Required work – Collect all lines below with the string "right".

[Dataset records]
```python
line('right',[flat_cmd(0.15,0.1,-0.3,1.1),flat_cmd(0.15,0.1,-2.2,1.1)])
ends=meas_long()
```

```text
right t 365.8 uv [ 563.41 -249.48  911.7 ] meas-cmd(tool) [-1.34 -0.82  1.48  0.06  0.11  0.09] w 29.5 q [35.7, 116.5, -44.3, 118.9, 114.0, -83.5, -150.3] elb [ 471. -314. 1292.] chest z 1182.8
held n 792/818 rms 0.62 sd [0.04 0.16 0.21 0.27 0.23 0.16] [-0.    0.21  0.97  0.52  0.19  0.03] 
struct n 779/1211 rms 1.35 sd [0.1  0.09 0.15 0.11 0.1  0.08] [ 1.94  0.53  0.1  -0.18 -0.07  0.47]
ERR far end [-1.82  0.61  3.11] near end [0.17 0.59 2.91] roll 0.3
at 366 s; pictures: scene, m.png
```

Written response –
line('right',[flat_cmd(0.15,0.1,-0.3,1.1),flat_cmd(0.15,0.1,-2.2,1.1)])
right t 365.8 uv [ 563.41 -249.48  911.7 ] meas-cmd(tool) [-1.34 -0.82  1.48  0.06  0.11  0.09] w 29.5 q [35.7, 116.5, -44.3, 118.9, 114.0, -83.5, -150.3] elb [ 471. -314. 1292.] chest z 1182.8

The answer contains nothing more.